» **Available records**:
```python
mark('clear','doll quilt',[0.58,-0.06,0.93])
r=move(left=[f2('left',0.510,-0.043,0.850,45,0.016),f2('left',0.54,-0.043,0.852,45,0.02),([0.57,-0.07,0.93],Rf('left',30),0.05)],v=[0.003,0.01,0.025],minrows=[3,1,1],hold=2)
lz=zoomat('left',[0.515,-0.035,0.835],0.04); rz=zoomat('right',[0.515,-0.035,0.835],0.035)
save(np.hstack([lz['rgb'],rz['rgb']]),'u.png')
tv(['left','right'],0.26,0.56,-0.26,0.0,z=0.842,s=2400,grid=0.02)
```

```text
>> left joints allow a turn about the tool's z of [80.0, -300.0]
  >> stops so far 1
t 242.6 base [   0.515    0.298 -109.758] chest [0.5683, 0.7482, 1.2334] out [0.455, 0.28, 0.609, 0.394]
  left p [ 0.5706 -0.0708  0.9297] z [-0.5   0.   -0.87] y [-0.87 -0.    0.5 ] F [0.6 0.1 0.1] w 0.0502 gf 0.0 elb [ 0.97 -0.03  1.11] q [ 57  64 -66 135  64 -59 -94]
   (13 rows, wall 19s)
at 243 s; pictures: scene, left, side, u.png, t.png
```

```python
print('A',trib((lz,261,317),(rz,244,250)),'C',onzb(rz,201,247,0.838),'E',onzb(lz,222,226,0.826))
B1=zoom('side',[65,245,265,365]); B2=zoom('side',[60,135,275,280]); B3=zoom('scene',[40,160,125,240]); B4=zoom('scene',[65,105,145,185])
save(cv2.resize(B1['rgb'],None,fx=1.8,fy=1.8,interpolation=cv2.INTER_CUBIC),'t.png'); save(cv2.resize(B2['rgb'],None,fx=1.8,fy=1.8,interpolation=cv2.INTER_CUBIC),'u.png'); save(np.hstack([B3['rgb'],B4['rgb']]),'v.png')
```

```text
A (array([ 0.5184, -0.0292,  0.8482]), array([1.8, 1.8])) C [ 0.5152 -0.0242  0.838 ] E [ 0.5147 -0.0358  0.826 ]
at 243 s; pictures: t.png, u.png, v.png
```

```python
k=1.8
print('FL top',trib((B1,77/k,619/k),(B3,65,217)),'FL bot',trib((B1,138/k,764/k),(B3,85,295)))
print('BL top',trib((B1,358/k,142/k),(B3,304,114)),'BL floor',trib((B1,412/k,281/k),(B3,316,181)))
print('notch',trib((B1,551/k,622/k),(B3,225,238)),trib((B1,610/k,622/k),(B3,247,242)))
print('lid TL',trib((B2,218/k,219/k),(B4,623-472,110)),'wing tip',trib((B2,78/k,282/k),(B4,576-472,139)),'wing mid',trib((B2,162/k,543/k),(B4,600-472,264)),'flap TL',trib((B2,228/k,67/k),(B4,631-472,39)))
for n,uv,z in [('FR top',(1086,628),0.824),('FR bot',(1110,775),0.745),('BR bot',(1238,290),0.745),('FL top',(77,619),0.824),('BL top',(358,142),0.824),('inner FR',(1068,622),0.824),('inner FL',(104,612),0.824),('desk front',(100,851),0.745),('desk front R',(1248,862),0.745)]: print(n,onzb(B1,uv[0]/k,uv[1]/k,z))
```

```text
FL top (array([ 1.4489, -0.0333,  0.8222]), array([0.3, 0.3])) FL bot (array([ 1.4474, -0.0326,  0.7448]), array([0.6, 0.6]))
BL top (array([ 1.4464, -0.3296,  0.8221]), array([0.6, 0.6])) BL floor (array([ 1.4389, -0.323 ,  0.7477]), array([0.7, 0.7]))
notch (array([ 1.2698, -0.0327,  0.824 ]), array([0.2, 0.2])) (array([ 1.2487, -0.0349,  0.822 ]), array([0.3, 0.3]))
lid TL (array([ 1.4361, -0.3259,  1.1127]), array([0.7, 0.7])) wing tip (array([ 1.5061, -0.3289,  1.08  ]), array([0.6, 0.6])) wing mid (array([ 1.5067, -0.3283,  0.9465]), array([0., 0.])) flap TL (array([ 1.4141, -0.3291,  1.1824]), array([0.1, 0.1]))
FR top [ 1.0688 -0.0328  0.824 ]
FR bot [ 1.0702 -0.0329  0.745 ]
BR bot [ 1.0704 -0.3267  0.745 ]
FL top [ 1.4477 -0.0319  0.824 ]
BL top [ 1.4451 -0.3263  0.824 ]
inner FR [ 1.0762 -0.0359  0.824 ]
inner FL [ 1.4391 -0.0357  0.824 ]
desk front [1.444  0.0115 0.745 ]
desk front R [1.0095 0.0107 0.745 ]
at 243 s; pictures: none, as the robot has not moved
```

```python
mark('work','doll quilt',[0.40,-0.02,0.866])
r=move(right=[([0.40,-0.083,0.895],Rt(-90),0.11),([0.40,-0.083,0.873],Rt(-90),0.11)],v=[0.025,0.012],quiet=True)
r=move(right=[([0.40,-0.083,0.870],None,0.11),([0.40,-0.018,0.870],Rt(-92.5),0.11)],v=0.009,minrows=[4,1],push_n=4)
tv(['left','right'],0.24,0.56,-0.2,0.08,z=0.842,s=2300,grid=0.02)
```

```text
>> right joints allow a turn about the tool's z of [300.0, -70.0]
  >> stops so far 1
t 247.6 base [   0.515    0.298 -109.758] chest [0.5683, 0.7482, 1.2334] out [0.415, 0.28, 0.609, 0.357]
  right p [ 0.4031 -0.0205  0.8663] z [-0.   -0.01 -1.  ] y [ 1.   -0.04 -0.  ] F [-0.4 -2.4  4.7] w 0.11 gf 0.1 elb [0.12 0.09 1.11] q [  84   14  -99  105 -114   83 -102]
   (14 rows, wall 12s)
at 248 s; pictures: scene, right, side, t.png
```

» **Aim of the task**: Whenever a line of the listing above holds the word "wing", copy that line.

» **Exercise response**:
print('lid TL',trib((B2,218/k,219/k),(B4,623-472,110)),'wing tip',trib((B2,78/k,282/k),(B4,576-472,139)),'wing mid',trib((B2,162/k,543/k),(B4,600-472,264)),'flap TL',trib((B2,228/k,67/k),(B4,631-472,39)))
lid TL (array([ 1.4361, -0.3259,  1.1127]), array([0.7, 0.7])) wing tip (array([ 1.5061, -0.3289,  1.08  ]), array([0.6, 0.6])) wing mid (array([ 1.5067, -0.3283,  0.9465]), array([0., 0.])) flap TL (array([ 1.4141, -0.3291,  1.1824]), array([0.1, 0.1]))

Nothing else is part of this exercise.